Bloom Bake Shop will open a café-restaurant in the former Crescendo – Isthmus


Bloom Bakery is coming full circle. The bakery at 1851 Monroe St., known for its cakes, breads, croissants, quiches, vegan and gluten-free dishes, will open a cafe in the now vacant space of the Crescendo Espresso Bar next door at 1859 Monroe St. The owners of Crescendo closed this space in July to focus on their location in Hilldale.

Bloom closed its dining room at the start of the pandemic, quickly converting the space into production – “which we really needed before the pandemic anyway,” says Annemarie Maitri, owner of the bakery with her husband, Mark Pavlovich. “We rewrote the business plan.” His and Pavlovich’s training had been mainly in bread and viennoiserie (a kind of pastry) and while they had wanted to develop that side of the business, there had been no room.

They bought more equipment, including a second-hand three-decker steamer and a rolling pin for croissant dough – and added a take-out window.

Maitri recalls the dark day of March 16, 2020, when she had to lay off all of Bloom’s staff and “wondered, like the rest of the world, what was next.”

In 10 days, his daughter, then a high school student, built a Square e-commerce site for the bakery. “We never had an online platform before,” Maitri says. At first, it was just Maitri’s immediate family – Mark and the three children – who ran the bakery. Then she started calling back staff who felt comfortable coming back.

The willingness of his longtime employees to return to work “changed everything for me in terms of who Bloom is. It’s a privilege to have people who love what you do the same way [you do].” Bloom provides a 401K for full-time employees because “we want to provide that financial security. But it’s more than that,” says Maitri. “When you show up to work, you want to be inspired, you want to grow, you want creativity. In any workplace, that’s what holds people back.

As the pandemic subsided, Bloom brought back more menu items in a limited but still take-out deli format. It worked wonderfully, she says. But something was missing.

“Customers would ask, are you going to bring the coffee back? It couldn’t happen in this space, because we invested a lot to become who we are today,” says Maitri. Next, Crescendo’s Cait Shanahan approached Maitri to see if she might be interested in taking over that space.

“The wheels started turning,” says Maitri. She wanted to bring back a dining space “for the neighborhood that showed up weekly and embraced all the shapes we had during the pandemic. I loved the idea of ​​them in a dining room, engaging in a moment longer than just [our] return the bag of treats. But it’s also for the bakery team, and “everyone is delighted”.

The café will be a separate entity – they won’t be knocking down any walls – and customers will still be able to purchase take-out items from the bakery counter. They will branch out into making different types of pastries that wouldn’t be as appropriate as take-out baked goods – more types of sit-down desserts. She also plans sandwiches, quiches, soups, “long stews, one-bowl comfort foods and salads that could make a meal,” but says the menu “really scales.”

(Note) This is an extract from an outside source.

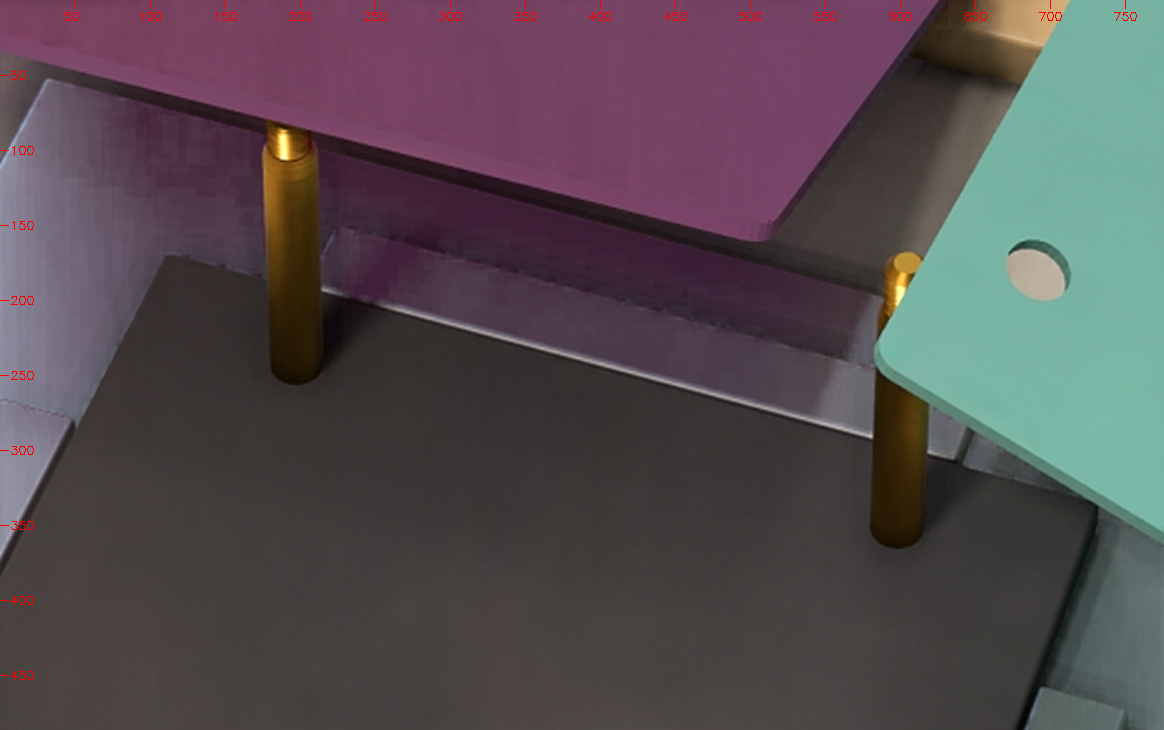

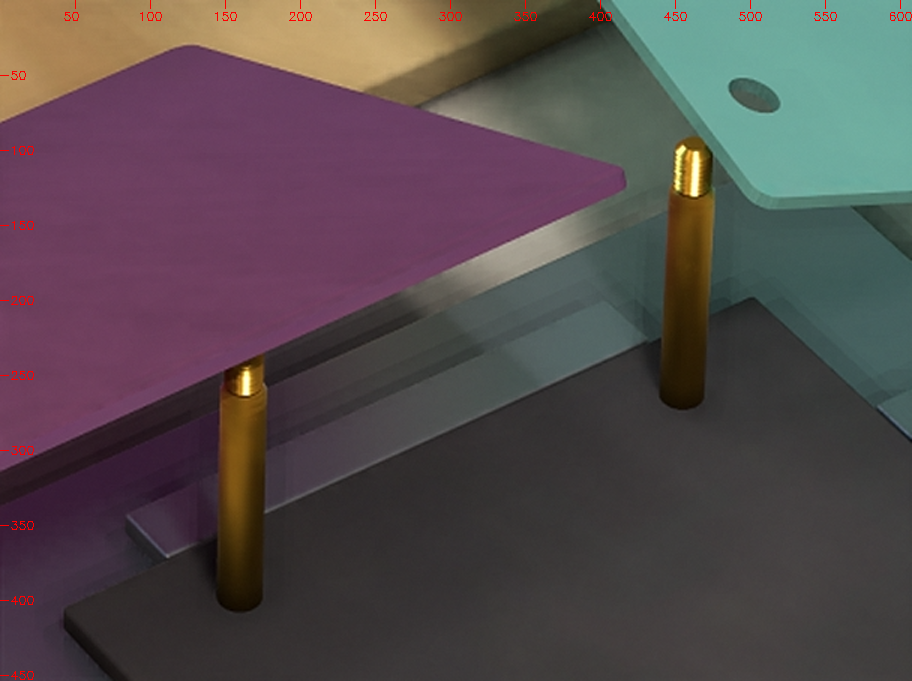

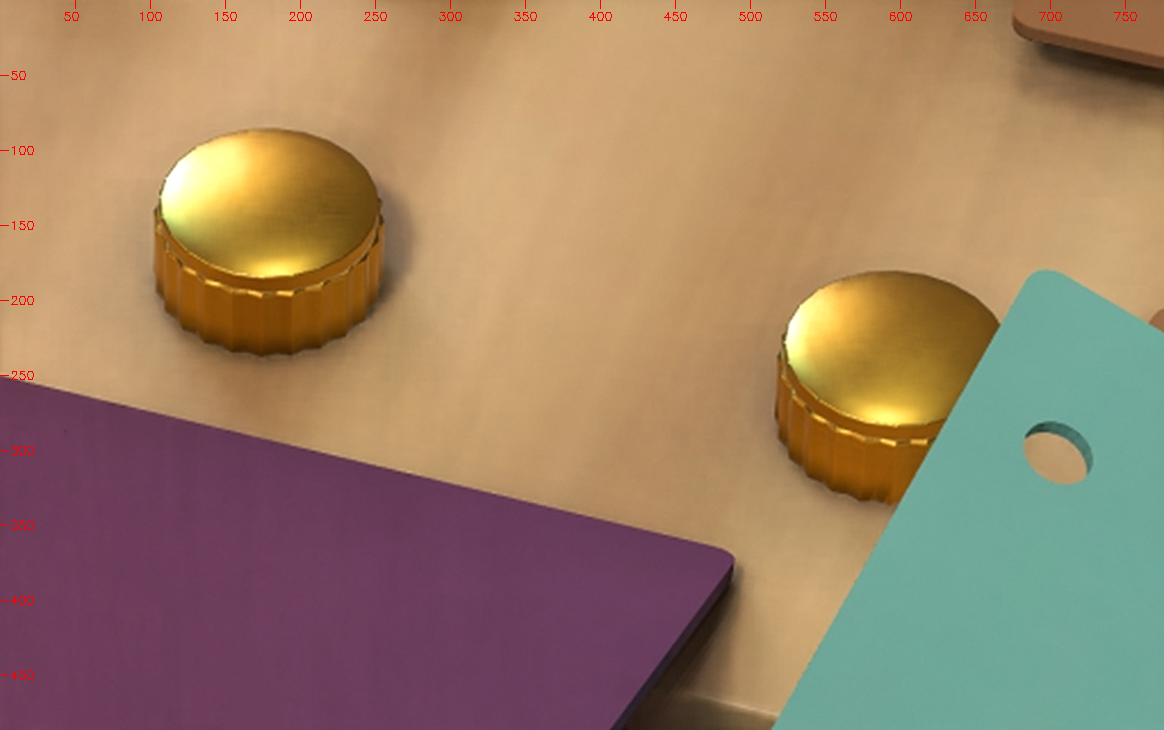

There are also plans for a back patio – a rare commodity on Monroe Street.

Maitri hopes construction on the new Monroe Street cafe will begin later this month for a late winter/early spring opening, although the availability of materials could alter that schedule.

Maitri started Bloom Bake Shop in Middleton in 2010, opening the Monroe Street store in 2017. The Middleton store went through some changes and closed in 2018. Bloom also sells at the Monroe Street Farmers Market and via the Bloom Bus. Maitri is also a partner in a new project at North Street and Commercial Avenue with Young Blood Beer Company and Cafe Domestique; staff will bring baked goods and sandwiches to the Eken Park location (scheduled to open later this fall) from Monroe Street. She describes the new space as sunny and “lounge” and she is excited about the space’s potential as a community gathering space.

Fostering community is important to Maitri. Earlier this year, she opened the Monroe Street Bakery for a “Tiny Bakery” concert series; she brought the Bloom bus to Wingra Park on Tuesdays at 6 a.m. to promote Wingra boats and paddling as good exercise; and she helped organize “Music by the Water” at Wingra Park last summer. “It didn’t feel like work. It was just a few emails and everyone showed up and did their part.

It sounds like a lot of irons in the fire, but Maitri operates on what feels right to her as well as her business acumen. Back at a cafe on Monroe Street, she says, “it feels like coming home.”